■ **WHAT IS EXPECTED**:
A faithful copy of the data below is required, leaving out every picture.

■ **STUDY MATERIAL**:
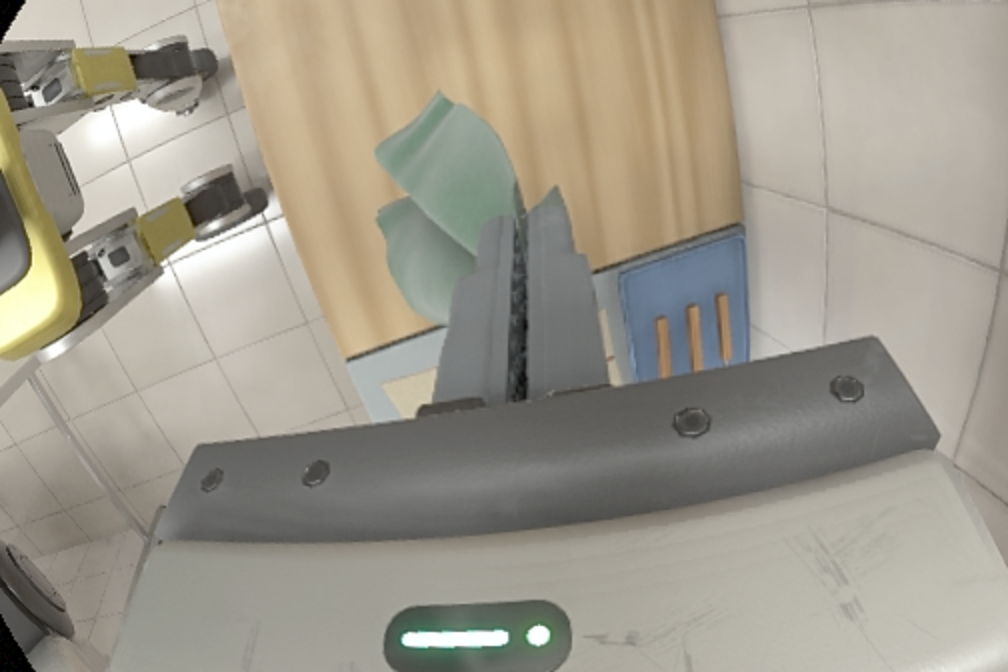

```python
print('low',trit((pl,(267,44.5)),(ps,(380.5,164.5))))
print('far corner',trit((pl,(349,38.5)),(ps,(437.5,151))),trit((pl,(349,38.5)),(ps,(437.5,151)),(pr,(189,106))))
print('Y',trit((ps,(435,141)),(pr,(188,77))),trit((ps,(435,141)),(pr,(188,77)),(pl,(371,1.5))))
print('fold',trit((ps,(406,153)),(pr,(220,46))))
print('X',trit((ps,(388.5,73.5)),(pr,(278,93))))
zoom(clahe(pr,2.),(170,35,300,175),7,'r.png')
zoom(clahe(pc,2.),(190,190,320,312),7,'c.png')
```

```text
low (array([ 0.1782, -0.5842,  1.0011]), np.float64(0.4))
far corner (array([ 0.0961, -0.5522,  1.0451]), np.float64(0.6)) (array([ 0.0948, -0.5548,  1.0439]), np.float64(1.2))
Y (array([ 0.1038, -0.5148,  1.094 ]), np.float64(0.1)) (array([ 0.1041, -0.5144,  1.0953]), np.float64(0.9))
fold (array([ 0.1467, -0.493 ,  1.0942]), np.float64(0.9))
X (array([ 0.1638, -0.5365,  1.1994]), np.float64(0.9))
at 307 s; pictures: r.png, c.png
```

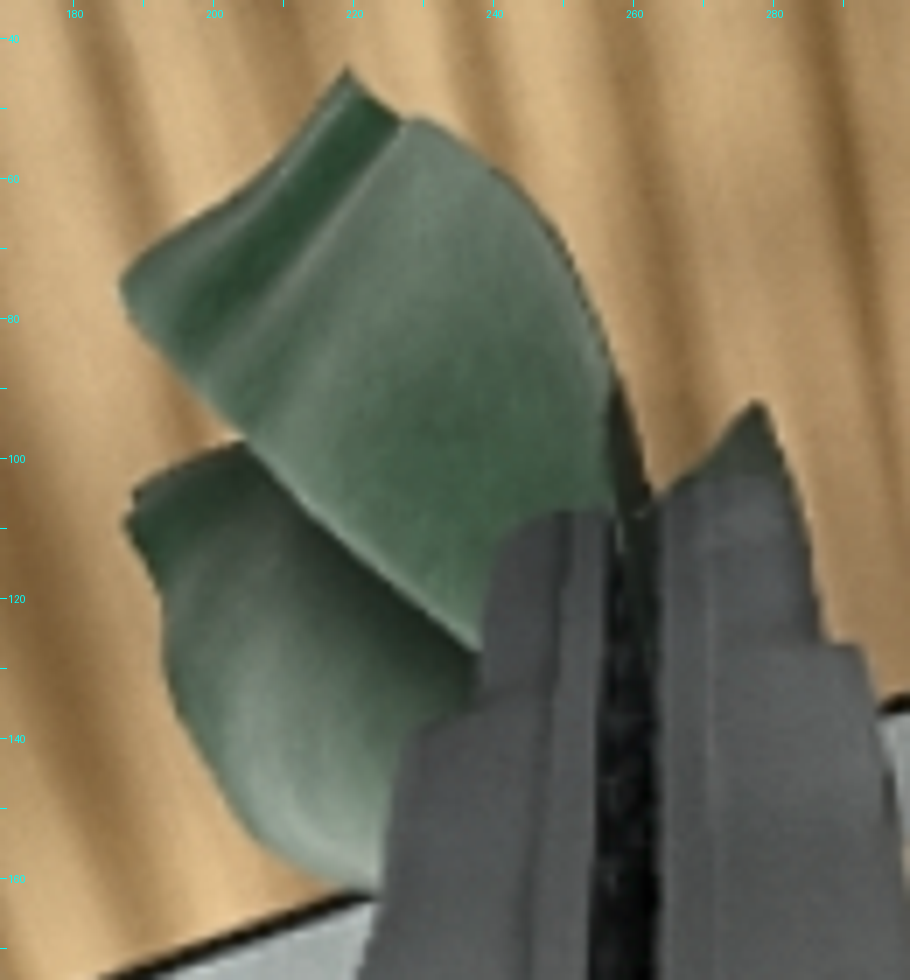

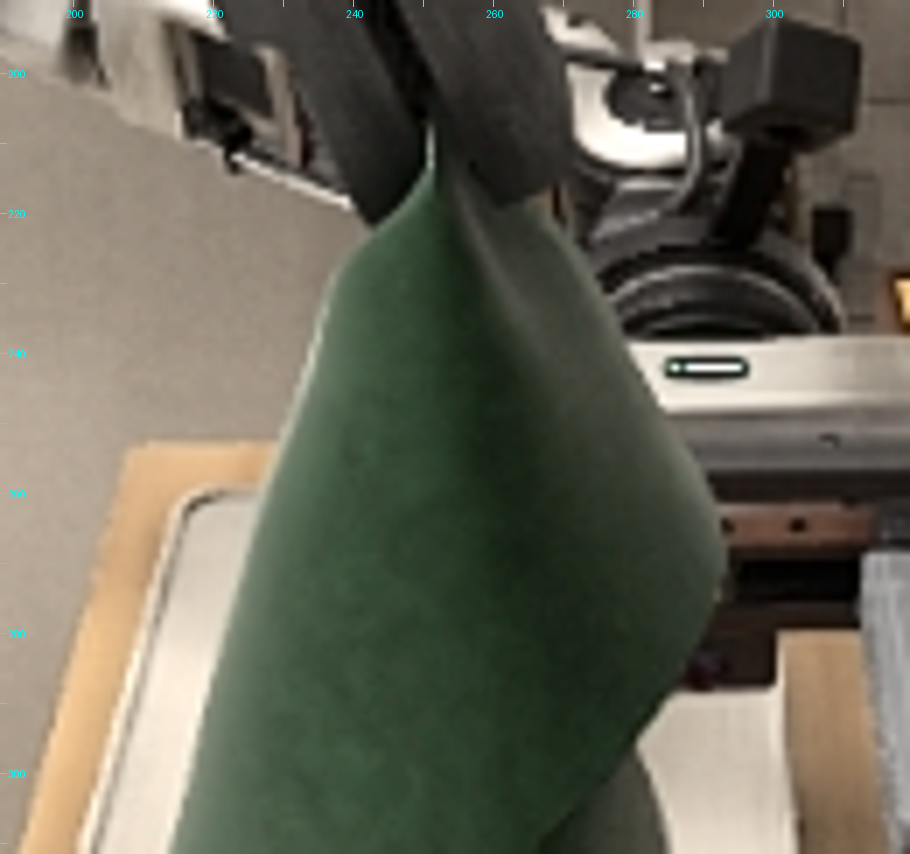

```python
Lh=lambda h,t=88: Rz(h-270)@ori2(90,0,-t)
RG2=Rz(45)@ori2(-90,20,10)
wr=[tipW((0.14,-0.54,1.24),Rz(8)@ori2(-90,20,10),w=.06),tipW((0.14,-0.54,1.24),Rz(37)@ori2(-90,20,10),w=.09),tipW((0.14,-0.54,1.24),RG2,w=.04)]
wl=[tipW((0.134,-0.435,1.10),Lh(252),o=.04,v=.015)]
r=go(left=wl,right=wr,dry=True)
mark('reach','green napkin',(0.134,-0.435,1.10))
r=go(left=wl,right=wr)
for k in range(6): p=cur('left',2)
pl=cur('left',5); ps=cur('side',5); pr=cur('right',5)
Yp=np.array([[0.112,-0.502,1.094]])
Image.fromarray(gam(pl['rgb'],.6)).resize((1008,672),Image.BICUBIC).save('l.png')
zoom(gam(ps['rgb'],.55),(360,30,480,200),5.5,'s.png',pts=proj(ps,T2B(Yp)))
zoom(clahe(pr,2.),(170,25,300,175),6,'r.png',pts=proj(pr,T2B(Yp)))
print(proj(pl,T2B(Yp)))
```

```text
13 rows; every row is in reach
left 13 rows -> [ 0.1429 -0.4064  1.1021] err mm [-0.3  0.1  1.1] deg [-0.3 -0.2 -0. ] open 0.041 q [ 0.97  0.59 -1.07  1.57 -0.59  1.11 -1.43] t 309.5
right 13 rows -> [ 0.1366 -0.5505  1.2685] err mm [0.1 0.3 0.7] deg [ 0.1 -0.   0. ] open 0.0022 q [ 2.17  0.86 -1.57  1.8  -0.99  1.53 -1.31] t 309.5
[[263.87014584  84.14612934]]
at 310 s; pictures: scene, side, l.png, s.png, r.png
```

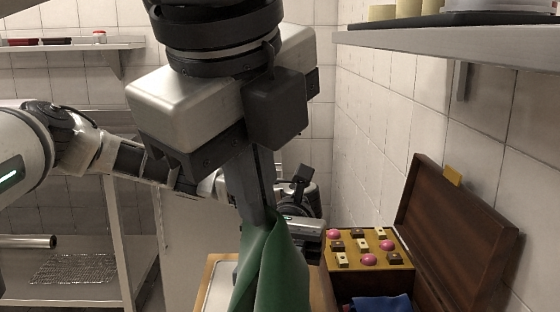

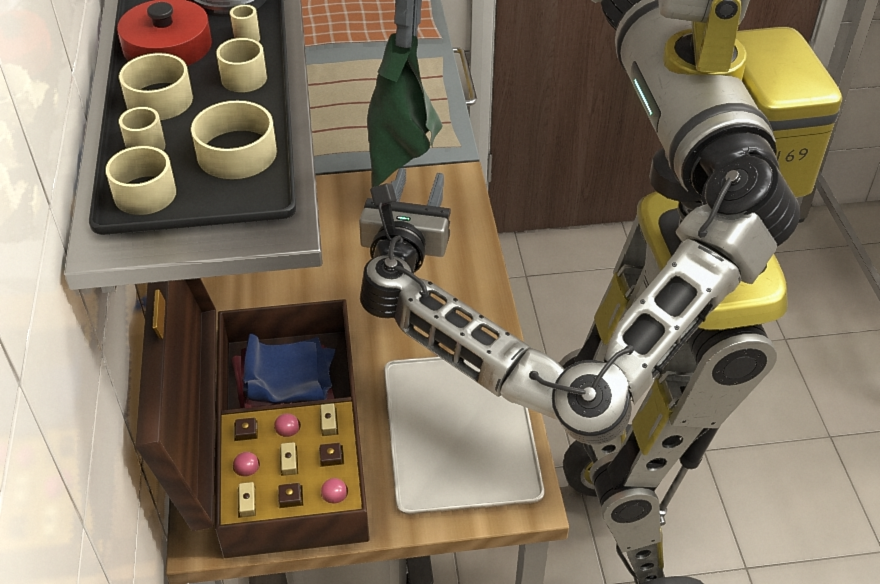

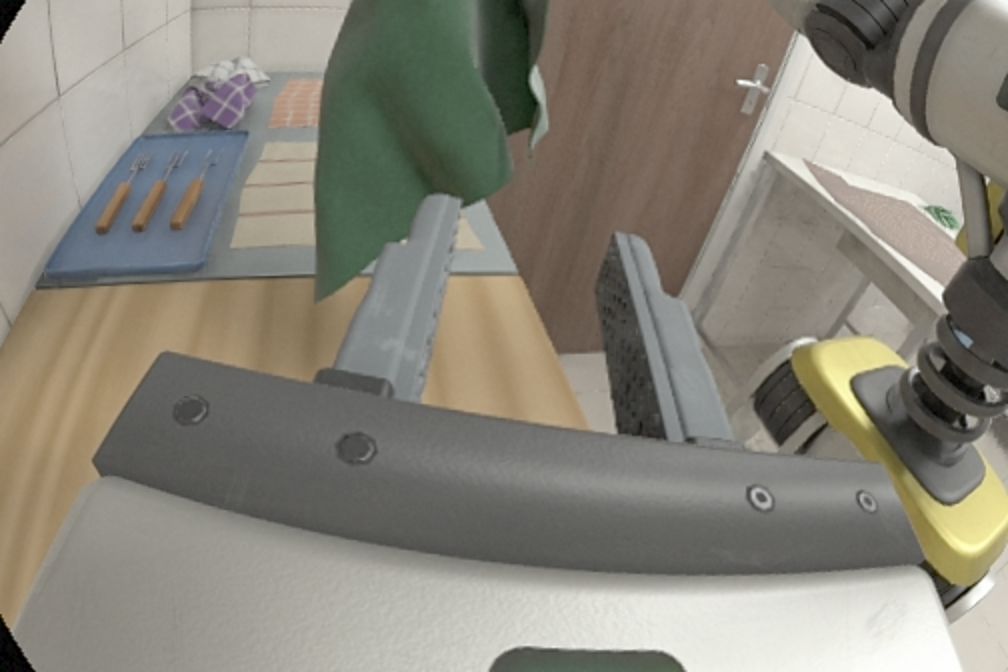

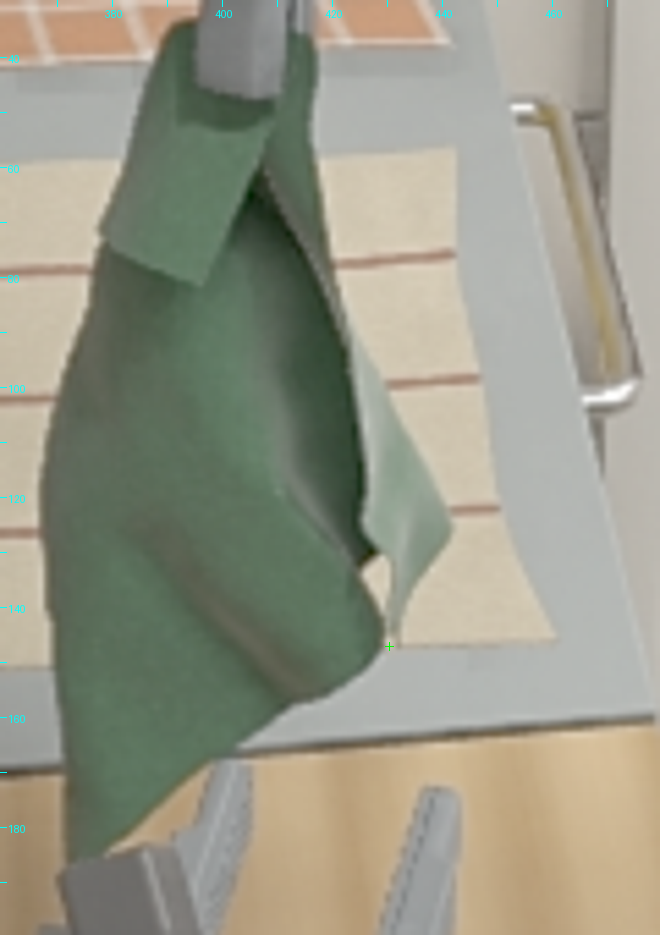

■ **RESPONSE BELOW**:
```python
print('low',trit((pl,(267,44.5)),(ps,(380.5,164.5))))
print('far corner',trit((pl,(349,38.5)),(ps,(437.5,151))),trit((pl,(349,38.5)),(ps,(437.5,151)),(pr,(189,106))))
print('Y',trit((ps,(435,141)),(pr,(188,77))),trit((ps,(435,141)),(pr,(188,77)),(pl,(371,1.5))))
print('fold',trit((ps,(406,153)),(pr,(220,46))))
print('X',trit((ps,(388.5,73.5)),(pr,(278,93))))
zoom(clahe(pr,2.),(170,35,300,175),7,'r.png')
zoom(clahe(pc,2.),(190,190,320,312),7,'c.png')
```

```text
low (array([ 0.1782, -0.5842,  1.0011]), np.float64(0.4))
far corner (array([ 0.0961, -0.5522,  1.0451]), np.float64(0.6)) (array([ 0.0948, -0.5548,  1.0439]), np.float64(1.2))
Y (array([ 0.1038, -0.5148,  1.094 ]), np.float64(0.1)) (array([ 0.1041, -0.5144,  1.0953]), np.float64(0.9))
fold (array([ 0.1467, -0.493 ,  1.0942]), np.float64(0.9))
X (array([ 0.1638, -0.5365,  1.1994]), np.float64(0.9))
at 307 s; pictures: r.png, c.png
```



```python
Lh=lambda h,t=88: Rz(h-270)@ori2(90,0,-t)
RG2=Rz(45)@ori2(-90,20,10)
wr=[tipW((0.14,-0.54,1.24),Rz(8)@ori2(-90,20,10),w=.06),tipW((0.14,-0.54,1.24),Rz(37)@ori2(-90,20,10),w=.09),tipW((0.14,-0.54,1.24),RG2,w=.04)]
wl=[tipW((0.134,-0.435,1.10),Lh(252),o=.04,v=.015)]
r=go(left=wl,right=wr,dry=True)
mark('reach','green napkin',(0.134,-0.435,1.10))
r=go(left=wl,right=wr)
for k in range(6): p=cur('left',2)
pl=cur('left',5); ps=cur('side',5); pr=cur('right',5)
Yp=np.array([[0.112,-0.502,1.094]])
Image.fromarray(gam(pl['rgb'],.6)).resize((1008,672),Image.BICUBIC).save('l.png')
zoom(gam(ps['rgb'],.55),(360,30,480,200),5.5,'s.png',pts=proj(ps,T2B(Yp)))
zoom(clahe(pr,2.),(170,25,300,175),6,'r.png',pts=proj(pr,T2B(Yp)))
print(proj(pl,T2B(Yp)))
```

```text
13 rows; every row is in reach
left 13 rows -> [ 0.1429 -0.4064  1.1021] err mm [-0.3  0.1  1.1] deg [-0.3 -0.2 -0. ] open 0.041 q [ 0.97  0.59 -1.07  1.57 -0.59  1.11 -1.43] t 309.5
right 13 rows -> [ 0.1366 -0.5505  1.2685] err mm [0.1 0.3 0.7] deg [ 0.1 -0.   0. ] open 0.0022 q [ 2.17  0.86 -1.57  1.8  -0.99  1.53 -1.31] t 309.5
[[263.87014584  84.14612934]]
at 310 s; pictures: scene, side, l.png, s.png, r.png
```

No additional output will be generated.